En mitad de los vaivenes que definen el comportamiento de muchos actores en la escena internacional, Israel destaca como uno de los más constantes en la persecución de su objetivo principal: el dominio total de la Palestina histórica. Un objetivo que está inscrito en el ADN del movimiento sionista y que Benjamin Netanyahu –convertido ya en el primer ministro más longevo desde el arranque del Estado en 1948– y el extremista gabinete ministerial que lidera desde el pasado diciembre quieren llevar a sus últimas consecuencias.
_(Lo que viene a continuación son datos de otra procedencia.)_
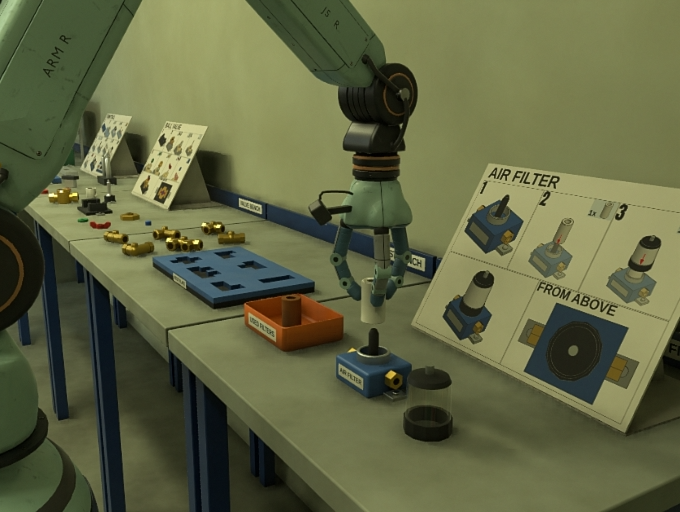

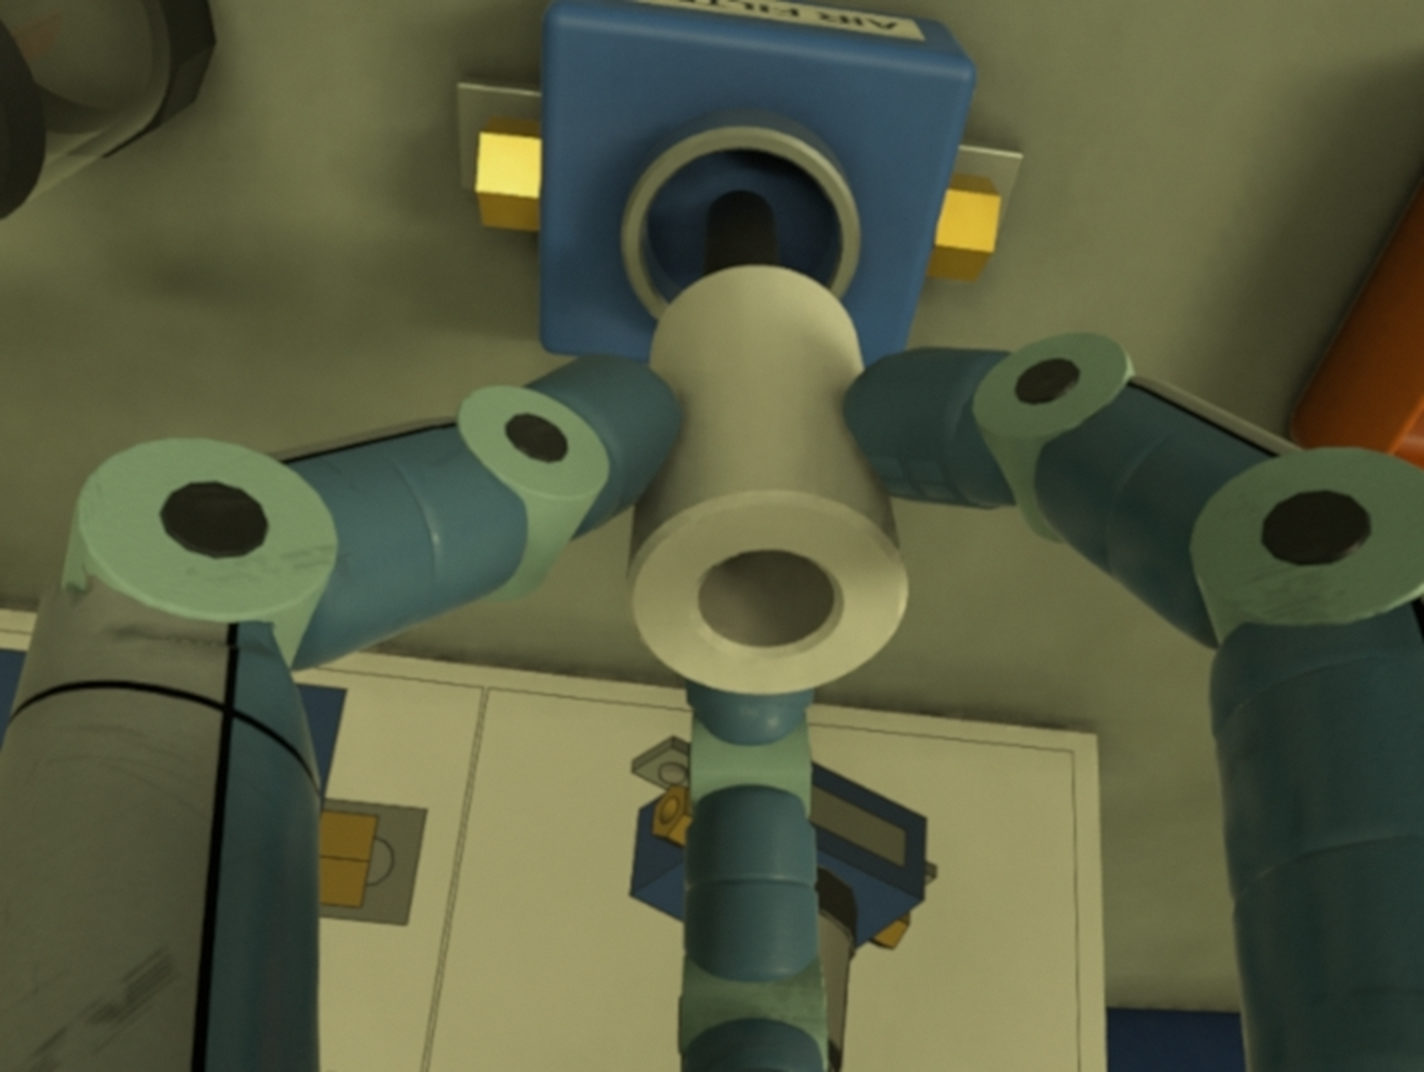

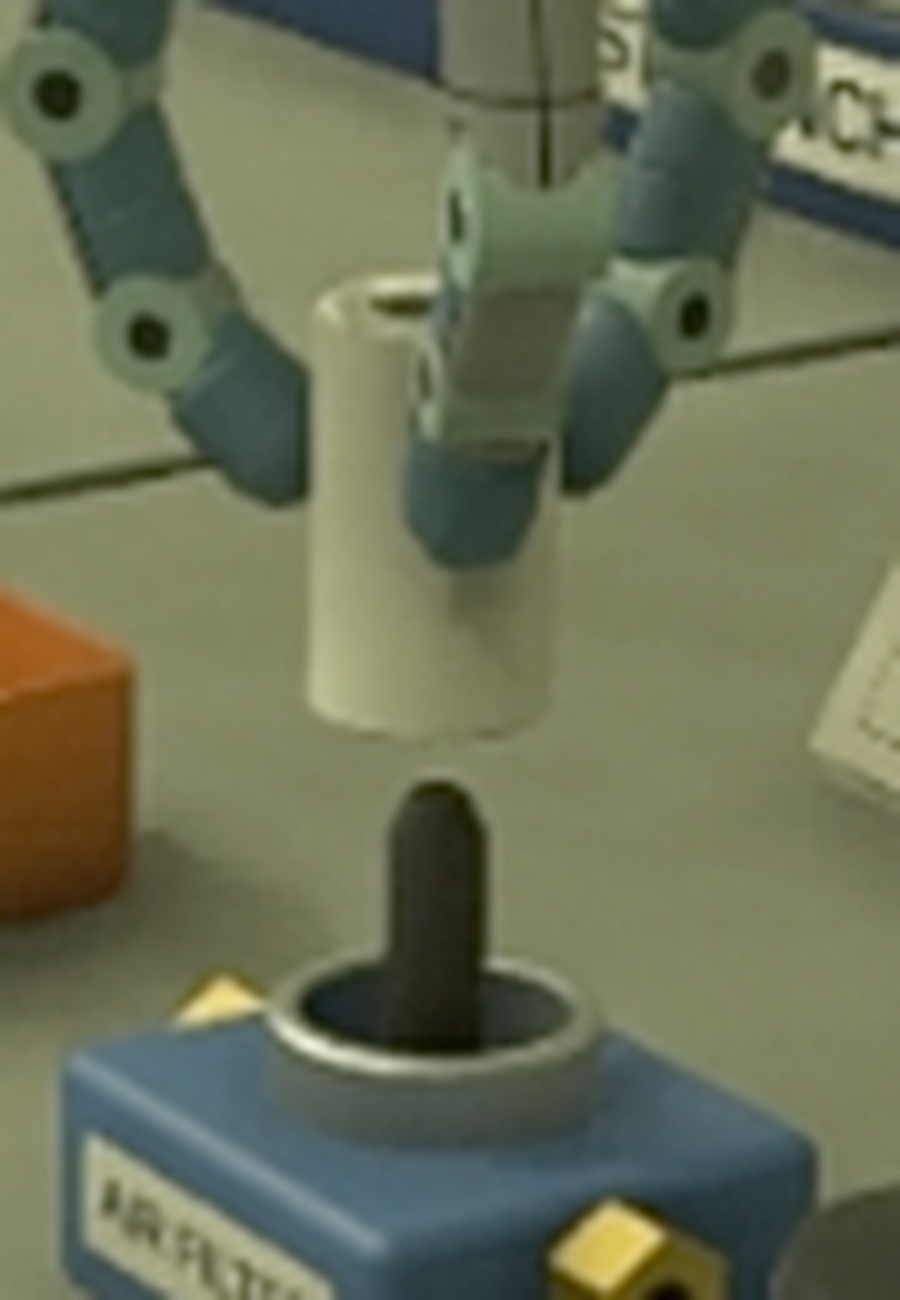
Cuentan para ello con no pocas ventajas. En primer lugar, disfrutan de una imponente superioridad de fuerzas en relación con la que pueden oponer los palestinos que llevan sufriendo la anexión y la ocupación del territorio que la ONU les concedía en 1947 en su Plan de Partición. Israel es, con mucha diferencia, la principal potencia militar de la región, tal como ha quedado de manifiesto a lo largo de seis guerras, con el añadido de una muy competitiva industria de defensa, una economía y una sociedad militarizada, que le permite alimentar su esfuerzo bélico sin desmayo, y unos servicios de inteligencia muy rodados. A eso se añade el apoyo inequívoco de Washington, tanto en ayuda económica y militar como en respaldo político y diplomático, presto a bloquear en el Consejo de Seguridad de la ONU cualquier intento de castigar los incumplimientos israelíes de las distintas resoluciones aprobadas en su seno o la realización de actos que quebrantan el derecho internacional y que no se permiten a otros miembros de la comunidad internacional.
Por si fuera poco, hace ya tiempo que tanto los países miembros de la Unión Europea (UE) como los países árabes han demostrado su falta de voluntad para apostar no ya por los palestinos sino tan solo por el cumplimiento de las más básicas normas del derecho internacional, por mucho que los primeros digan estar comprometidos con un sistema internacional basado en reglas y los segundos sostengan que están decididos a defender la causa palestina hasta el fin. En la práctica, los Veintisiete –a pesar de ser la UE el primer socio comercial de Israel y el primer donante a los palestinos– resultan políticamente inoperantes en la búsqueda de una solución al conflicto, mientras que ninguno de ellos se atreve a reconocer a Palestina como Estado o a hacer sentir a Israel que no todo vale. En cuanto a los gobiernos árabes, basta con recordar el proceso de normalización de relaciones con Tel Aviv, iniciada en su día por Egipto y Jordania y reforzada en el marco de los llamados Acuerdos de Abraham (que ya implican a Bahréin, Emiratos Árabes Unidos, Marruecos y Sudán, mientras Arabia Saudí y otros se acercan a ese punto) para entender que tampoco cabe esperar nada de los miembros de la Liga Árabe.
Y como resultado de todo ello Netanyahu y los suyos saben que cuentan con un amplio margen de maniobra para seguir adelante con una estrategia de hechos consumados, en la que son ellos mismos quienes deciden el ritmo y los límites de su ambición.
Es en ese contexto en el que hay que entender que, al igual que la violencia de algunos grupos palestinos no beneficia a su causa, ni las ya rutinarias operaciones de castigo ni los pogromos ejecutados por exaltados grupos de colonos contra civiles palestinos en estos últimos días son explosiones violentas de unos iluminados mesiánicos. Por el contrario, son el complemento obvio de una política gubernamental dispuesta a acelerar el proceso de dominación o, lo que es lo mismo, de aniquilación de toda esperanza para los palestinos. Unos palestinos que se mueven entre la aceptación pasiva de tantas desgracias acumuladas –incluyendo la de una Autoridad Palestina disfuncional e impotente–, la huida –tratando de buscar una alternativa vital en otros países– y la violencia contra el ocupante –reconocida en el derecho internacional como resistencia armada pero totalmente incapaz de modificar la tendencia dominante–.
Y así, sumidos en una ceguera que se alimenta de una incesante espiral de violencia recíproca, el gobierno israelí aprovecha también para seguir ampliando los ilegales asentamientos en Cisjordania –ahora con un ministro de finanzas tan notoriamente antipalestino como Bezalel Smotrich al frente–, sin que las protestas de una parte de la sociedad israelí no anestesiada tengan fuerza suficiente para detener una deriva tan inquietante. Inquietante, obviamente, para los palestinos que la sufren muy directamente; pero también para los israelíes que sigan creyendo que su sueño político no puede estar basado en la negación del de sus vecinos y en contravenir los presupuestos básicos de su propia religión y cultura, además de los que se recogen en el cuerpo doctrinal del derecho internacional.